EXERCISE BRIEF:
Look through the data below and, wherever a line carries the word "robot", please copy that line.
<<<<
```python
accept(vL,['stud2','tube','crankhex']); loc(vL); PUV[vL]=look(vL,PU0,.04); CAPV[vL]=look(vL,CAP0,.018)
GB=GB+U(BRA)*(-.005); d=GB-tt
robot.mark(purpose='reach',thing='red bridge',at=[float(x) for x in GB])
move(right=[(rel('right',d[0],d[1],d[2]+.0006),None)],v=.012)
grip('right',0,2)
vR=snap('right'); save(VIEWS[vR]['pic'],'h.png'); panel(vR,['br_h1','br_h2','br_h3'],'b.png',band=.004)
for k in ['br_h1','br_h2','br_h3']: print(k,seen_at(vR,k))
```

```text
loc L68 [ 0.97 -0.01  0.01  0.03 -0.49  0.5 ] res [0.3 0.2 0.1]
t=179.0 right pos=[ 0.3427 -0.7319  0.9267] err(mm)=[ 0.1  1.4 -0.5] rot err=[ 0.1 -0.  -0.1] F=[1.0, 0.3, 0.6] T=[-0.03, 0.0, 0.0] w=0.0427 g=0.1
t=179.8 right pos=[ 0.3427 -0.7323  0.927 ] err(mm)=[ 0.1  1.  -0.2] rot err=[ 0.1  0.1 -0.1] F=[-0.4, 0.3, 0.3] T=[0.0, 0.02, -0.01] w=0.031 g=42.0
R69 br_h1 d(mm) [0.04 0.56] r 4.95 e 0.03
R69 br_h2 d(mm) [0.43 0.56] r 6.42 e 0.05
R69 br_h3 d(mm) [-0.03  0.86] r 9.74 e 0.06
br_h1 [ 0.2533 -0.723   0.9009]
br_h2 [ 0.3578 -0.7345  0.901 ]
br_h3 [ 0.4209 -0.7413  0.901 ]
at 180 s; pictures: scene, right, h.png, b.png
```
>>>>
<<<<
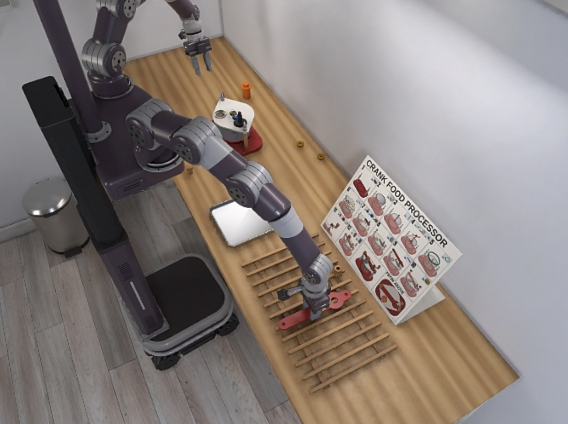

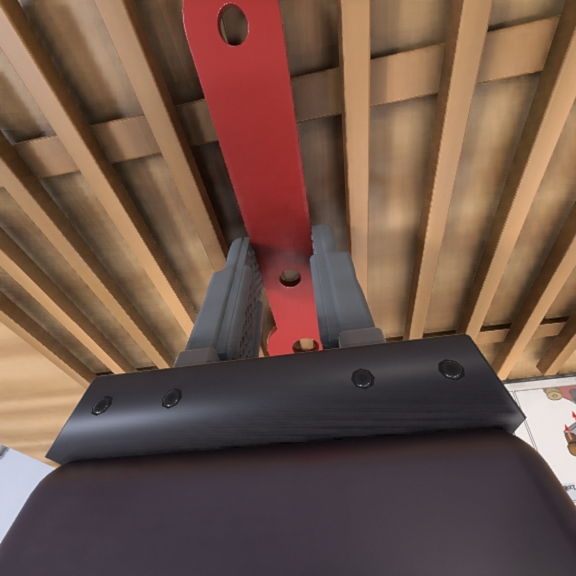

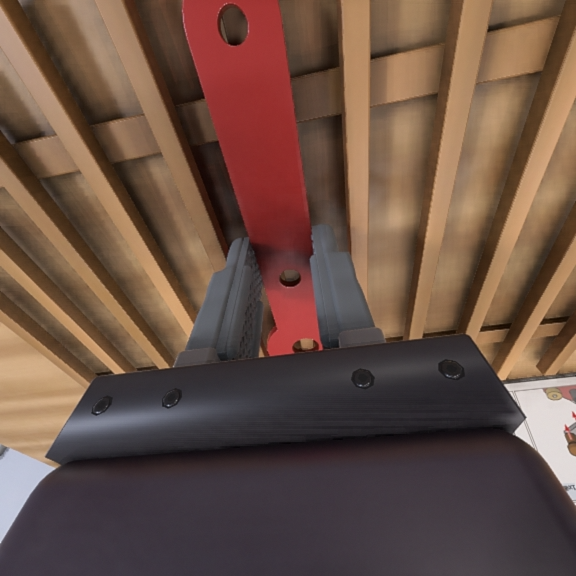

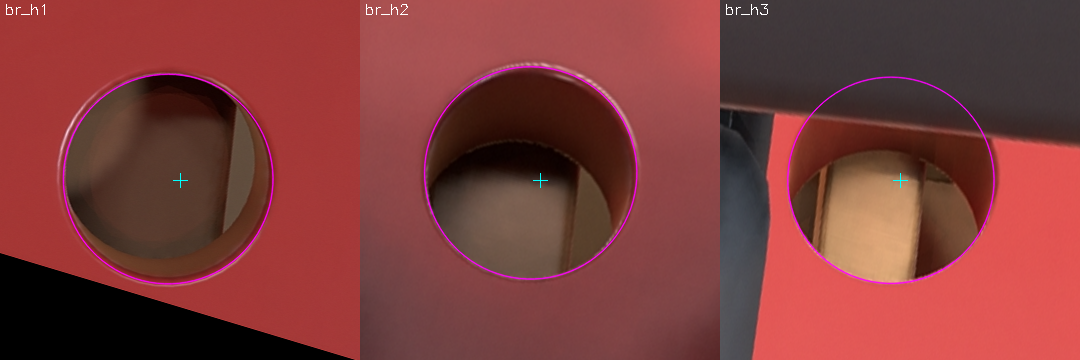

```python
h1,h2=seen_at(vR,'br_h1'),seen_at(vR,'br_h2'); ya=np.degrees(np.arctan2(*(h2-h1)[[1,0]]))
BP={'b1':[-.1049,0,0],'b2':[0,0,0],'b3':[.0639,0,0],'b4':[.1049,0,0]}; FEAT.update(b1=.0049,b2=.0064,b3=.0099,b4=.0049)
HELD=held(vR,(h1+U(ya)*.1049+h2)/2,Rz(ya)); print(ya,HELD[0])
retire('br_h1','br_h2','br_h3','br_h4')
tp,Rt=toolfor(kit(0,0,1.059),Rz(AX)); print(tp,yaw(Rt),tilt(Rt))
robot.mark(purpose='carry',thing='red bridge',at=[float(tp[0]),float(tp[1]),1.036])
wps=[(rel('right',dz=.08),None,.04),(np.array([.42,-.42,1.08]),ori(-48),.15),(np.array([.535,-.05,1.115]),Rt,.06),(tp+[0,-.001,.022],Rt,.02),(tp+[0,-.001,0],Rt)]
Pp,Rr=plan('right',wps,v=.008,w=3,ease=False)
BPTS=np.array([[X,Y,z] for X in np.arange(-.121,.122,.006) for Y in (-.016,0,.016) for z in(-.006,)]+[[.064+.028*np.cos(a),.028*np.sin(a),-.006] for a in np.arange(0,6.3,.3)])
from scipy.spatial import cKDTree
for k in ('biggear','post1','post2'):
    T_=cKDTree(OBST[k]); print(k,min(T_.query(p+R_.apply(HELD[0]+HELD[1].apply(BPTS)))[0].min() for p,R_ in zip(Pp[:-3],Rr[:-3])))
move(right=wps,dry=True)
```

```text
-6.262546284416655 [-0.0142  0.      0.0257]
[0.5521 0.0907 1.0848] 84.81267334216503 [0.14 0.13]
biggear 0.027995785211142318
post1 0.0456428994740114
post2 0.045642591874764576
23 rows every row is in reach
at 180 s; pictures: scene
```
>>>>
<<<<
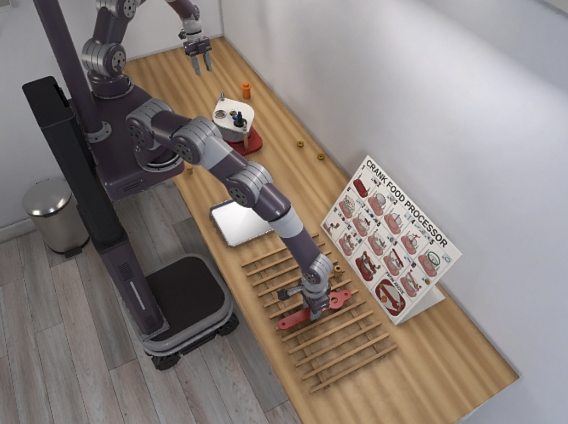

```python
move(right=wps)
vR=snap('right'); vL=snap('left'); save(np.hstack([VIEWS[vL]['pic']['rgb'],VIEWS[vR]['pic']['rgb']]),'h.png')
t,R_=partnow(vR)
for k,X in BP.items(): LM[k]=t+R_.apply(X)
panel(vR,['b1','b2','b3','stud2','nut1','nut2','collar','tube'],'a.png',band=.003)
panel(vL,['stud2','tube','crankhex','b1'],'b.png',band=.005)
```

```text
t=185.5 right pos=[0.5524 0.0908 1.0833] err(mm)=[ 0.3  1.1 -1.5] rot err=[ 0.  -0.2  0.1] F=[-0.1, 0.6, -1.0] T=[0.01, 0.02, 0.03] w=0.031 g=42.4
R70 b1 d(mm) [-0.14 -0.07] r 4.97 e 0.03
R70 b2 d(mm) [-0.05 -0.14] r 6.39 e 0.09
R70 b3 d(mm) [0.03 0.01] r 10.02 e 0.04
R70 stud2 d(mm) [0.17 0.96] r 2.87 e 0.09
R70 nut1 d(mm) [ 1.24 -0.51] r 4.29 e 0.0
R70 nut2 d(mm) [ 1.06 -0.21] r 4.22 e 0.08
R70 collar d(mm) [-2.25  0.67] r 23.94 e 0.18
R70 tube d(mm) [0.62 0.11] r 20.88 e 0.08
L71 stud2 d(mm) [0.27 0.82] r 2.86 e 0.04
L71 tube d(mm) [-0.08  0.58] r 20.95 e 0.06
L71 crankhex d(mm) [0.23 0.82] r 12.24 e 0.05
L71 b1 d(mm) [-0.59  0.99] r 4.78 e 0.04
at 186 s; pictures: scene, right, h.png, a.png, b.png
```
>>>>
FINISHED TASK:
robot.mark(purpose='reach',thing='red bridge',at=[float(x) for x in GB])
robot.mark(purpose='carry',thing='red bridge',at=[float(tp[0]),float(tp[1]),1.036])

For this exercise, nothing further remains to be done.